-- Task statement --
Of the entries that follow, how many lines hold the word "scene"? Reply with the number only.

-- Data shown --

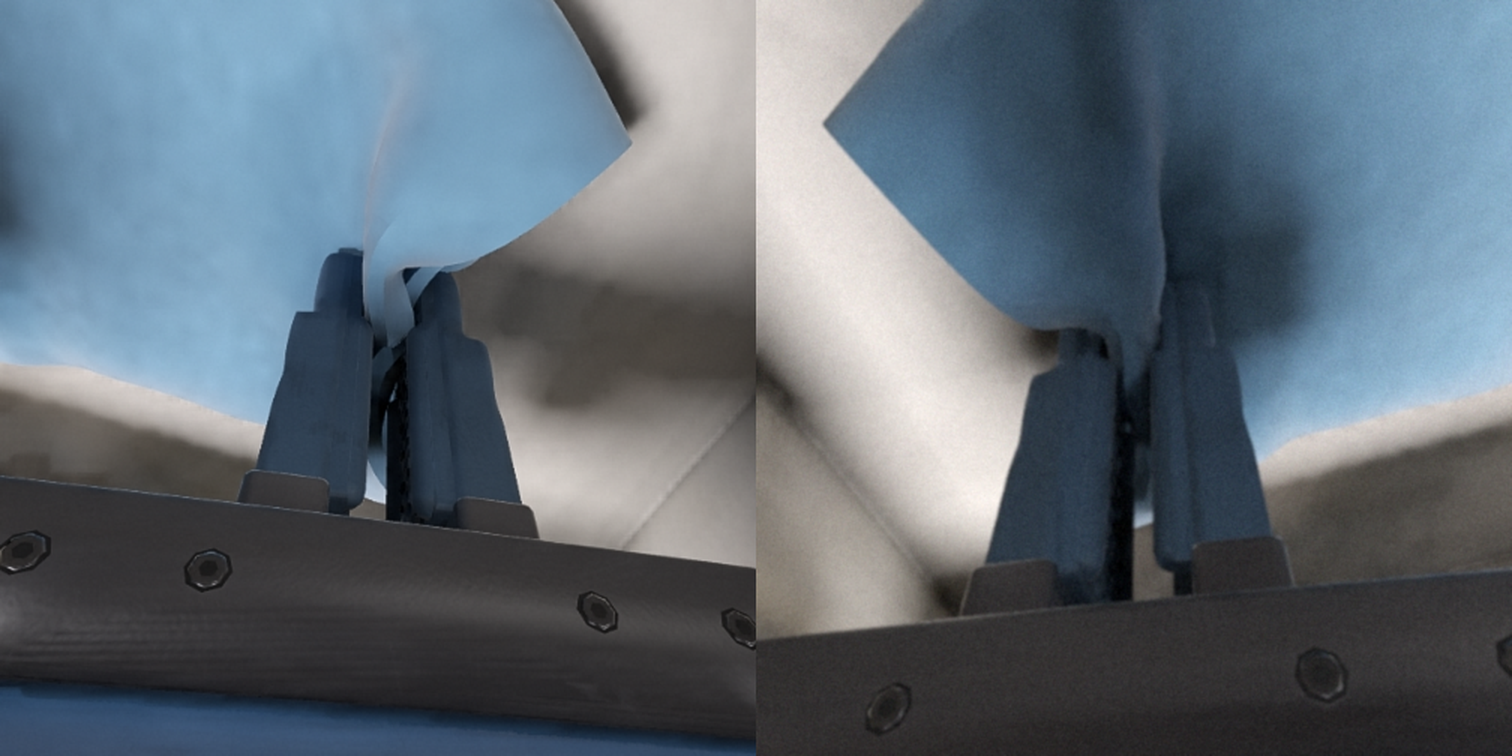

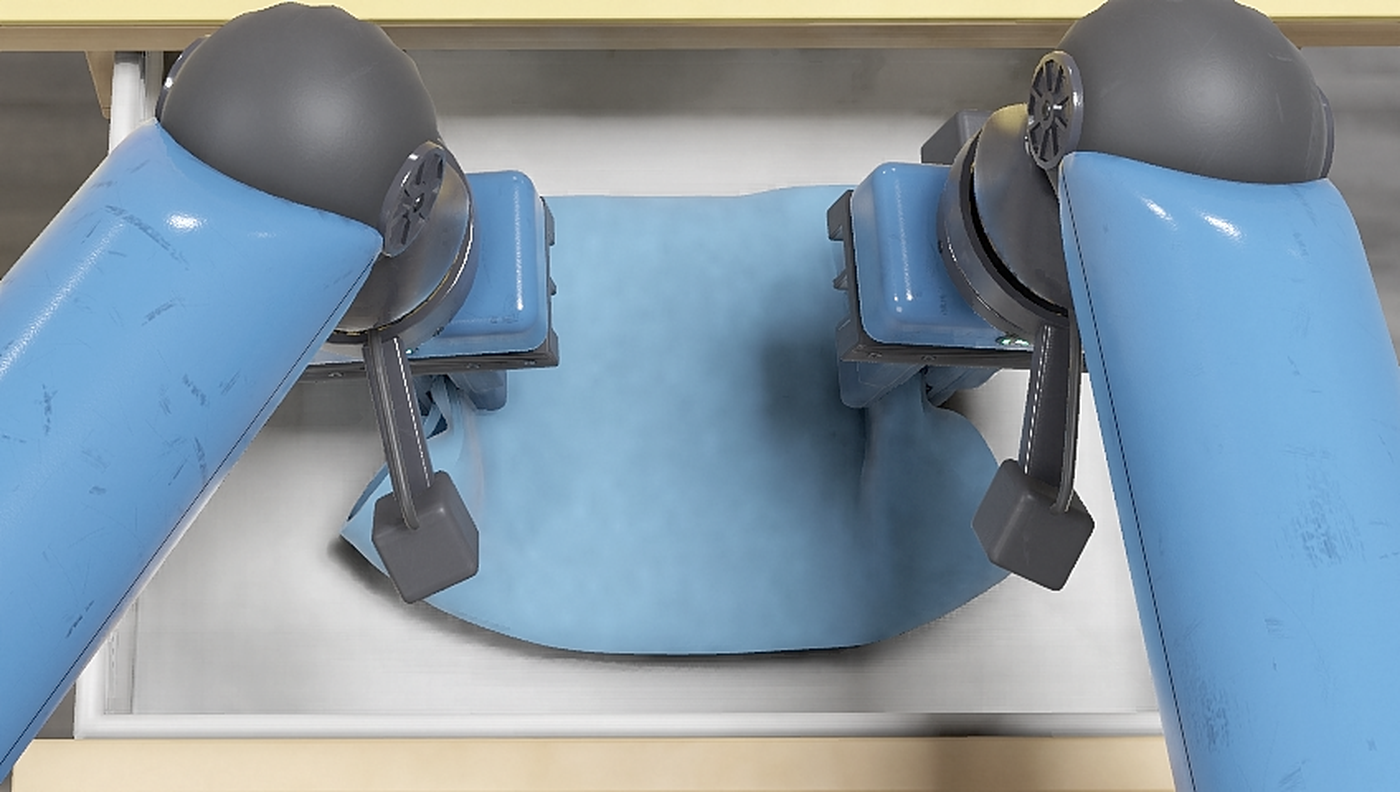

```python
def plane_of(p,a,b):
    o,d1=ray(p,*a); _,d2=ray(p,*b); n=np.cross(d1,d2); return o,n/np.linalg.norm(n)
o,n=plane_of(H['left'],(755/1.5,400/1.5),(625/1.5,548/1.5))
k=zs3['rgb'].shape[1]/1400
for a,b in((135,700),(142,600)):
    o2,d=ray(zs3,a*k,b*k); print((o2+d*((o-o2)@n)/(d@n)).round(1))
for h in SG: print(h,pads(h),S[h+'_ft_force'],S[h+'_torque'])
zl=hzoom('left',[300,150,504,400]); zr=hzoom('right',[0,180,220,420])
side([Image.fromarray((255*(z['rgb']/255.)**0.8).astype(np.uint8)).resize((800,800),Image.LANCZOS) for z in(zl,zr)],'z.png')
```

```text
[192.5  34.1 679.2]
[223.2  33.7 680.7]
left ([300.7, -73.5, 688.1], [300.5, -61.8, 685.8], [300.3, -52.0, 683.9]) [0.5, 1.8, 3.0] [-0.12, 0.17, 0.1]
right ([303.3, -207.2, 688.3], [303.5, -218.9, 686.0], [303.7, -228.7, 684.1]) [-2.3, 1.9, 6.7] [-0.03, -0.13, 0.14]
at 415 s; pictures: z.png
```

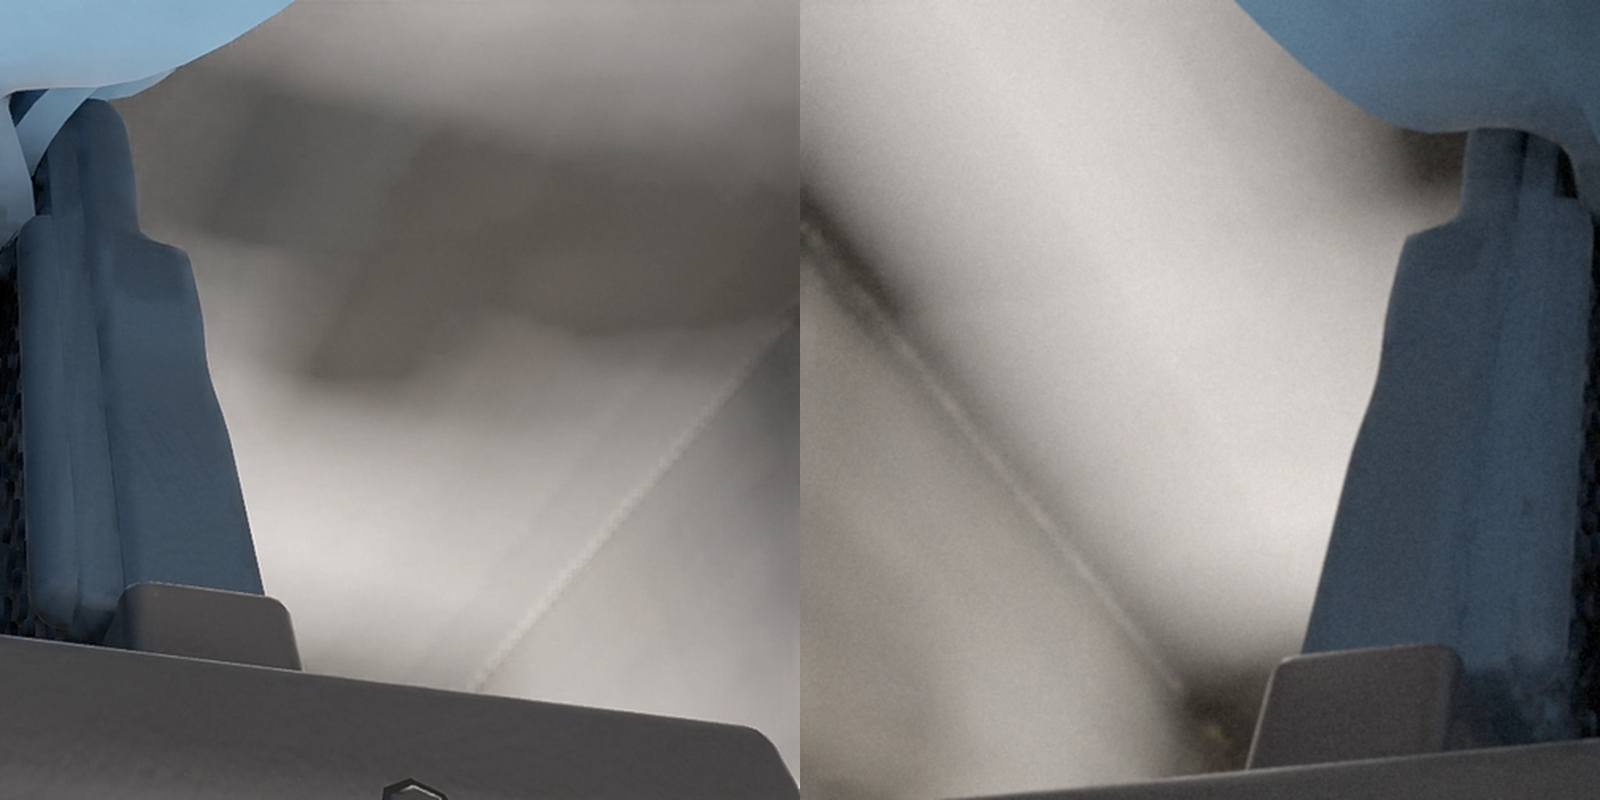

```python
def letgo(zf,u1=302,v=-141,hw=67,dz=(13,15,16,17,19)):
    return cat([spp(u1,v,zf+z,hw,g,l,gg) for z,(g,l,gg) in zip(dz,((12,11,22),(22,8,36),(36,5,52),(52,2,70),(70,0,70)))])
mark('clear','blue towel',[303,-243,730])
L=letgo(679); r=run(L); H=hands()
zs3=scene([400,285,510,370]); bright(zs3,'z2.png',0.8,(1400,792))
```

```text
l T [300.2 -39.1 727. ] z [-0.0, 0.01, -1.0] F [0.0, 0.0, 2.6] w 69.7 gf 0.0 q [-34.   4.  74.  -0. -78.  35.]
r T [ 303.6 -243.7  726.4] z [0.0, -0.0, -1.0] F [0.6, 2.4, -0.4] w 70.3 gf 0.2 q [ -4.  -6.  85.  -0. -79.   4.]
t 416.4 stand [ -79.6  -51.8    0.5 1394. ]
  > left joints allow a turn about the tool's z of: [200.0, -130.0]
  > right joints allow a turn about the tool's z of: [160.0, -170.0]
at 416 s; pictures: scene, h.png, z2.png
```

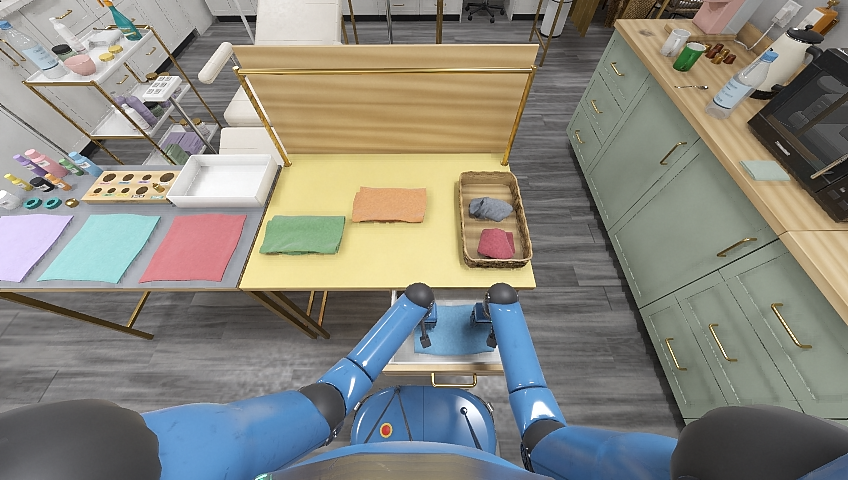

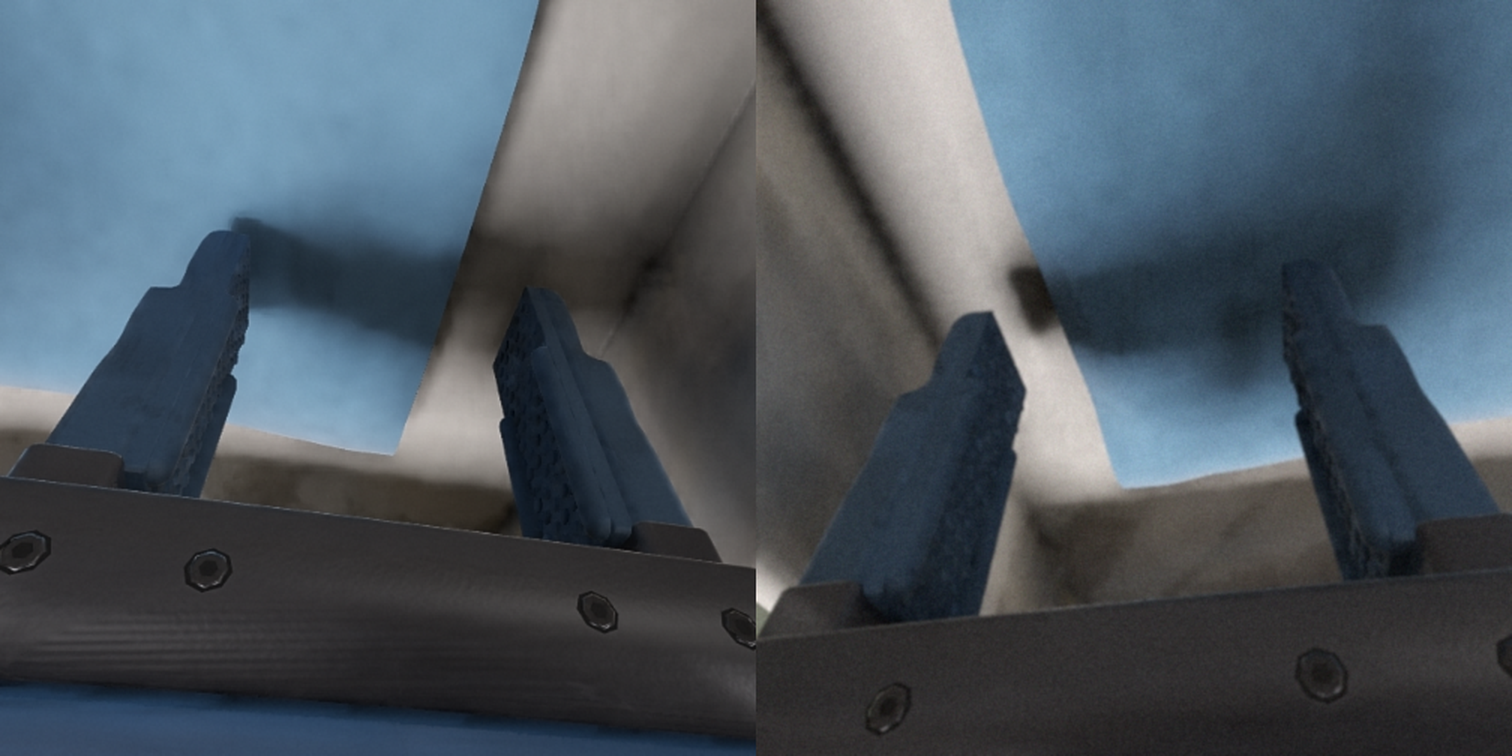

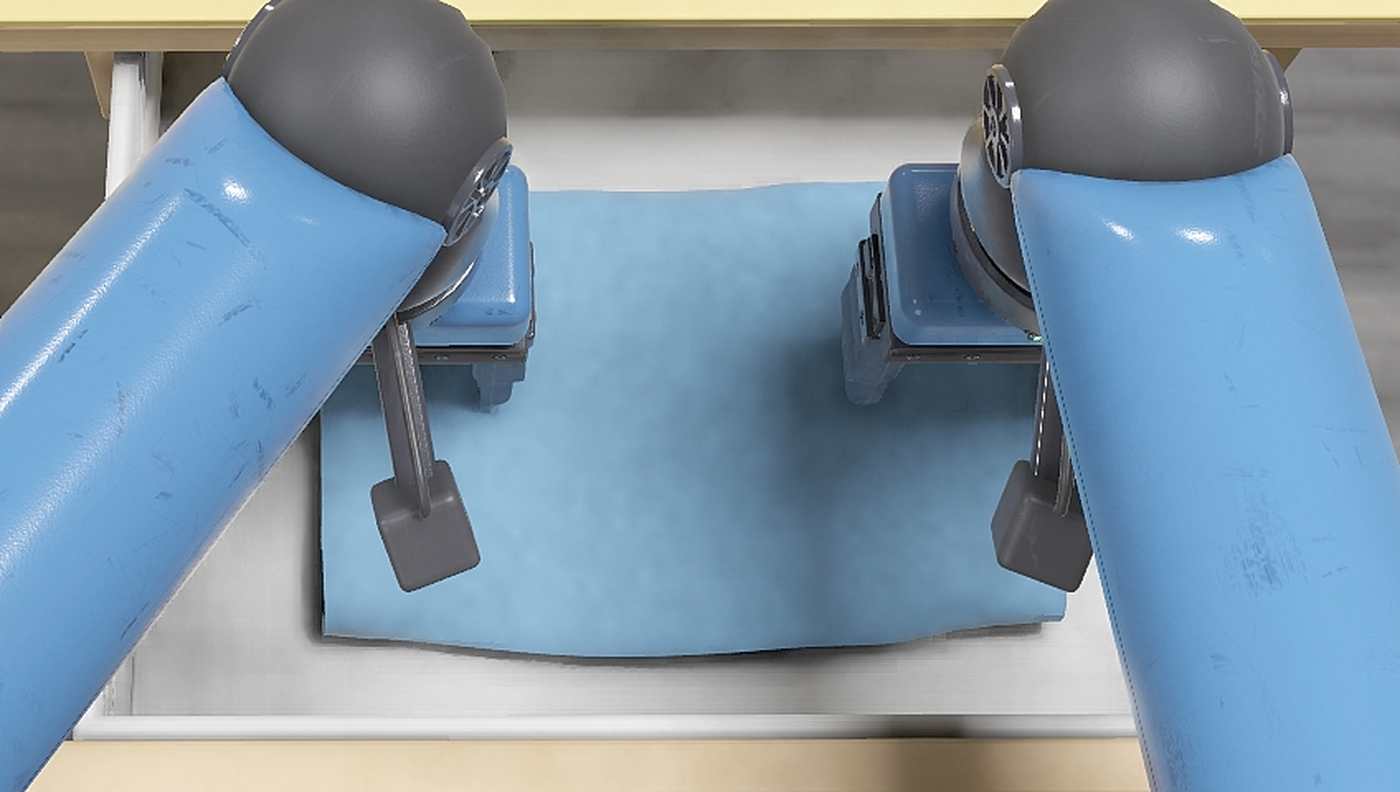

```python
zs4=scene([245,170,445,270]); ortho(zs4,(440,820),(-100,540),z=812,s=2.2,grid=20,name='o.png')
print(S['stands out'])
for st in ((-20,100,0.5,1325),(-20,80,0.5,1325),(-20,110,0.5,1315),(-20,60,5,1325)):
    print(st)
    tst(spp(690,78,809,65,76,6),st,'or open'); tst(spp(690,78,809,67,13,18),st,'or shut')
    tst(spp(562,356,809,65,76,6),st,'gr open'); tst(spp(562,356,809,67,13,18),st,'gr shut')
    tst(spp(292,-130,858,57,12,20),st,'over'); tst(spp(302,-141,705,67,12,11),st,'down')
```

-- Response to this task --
3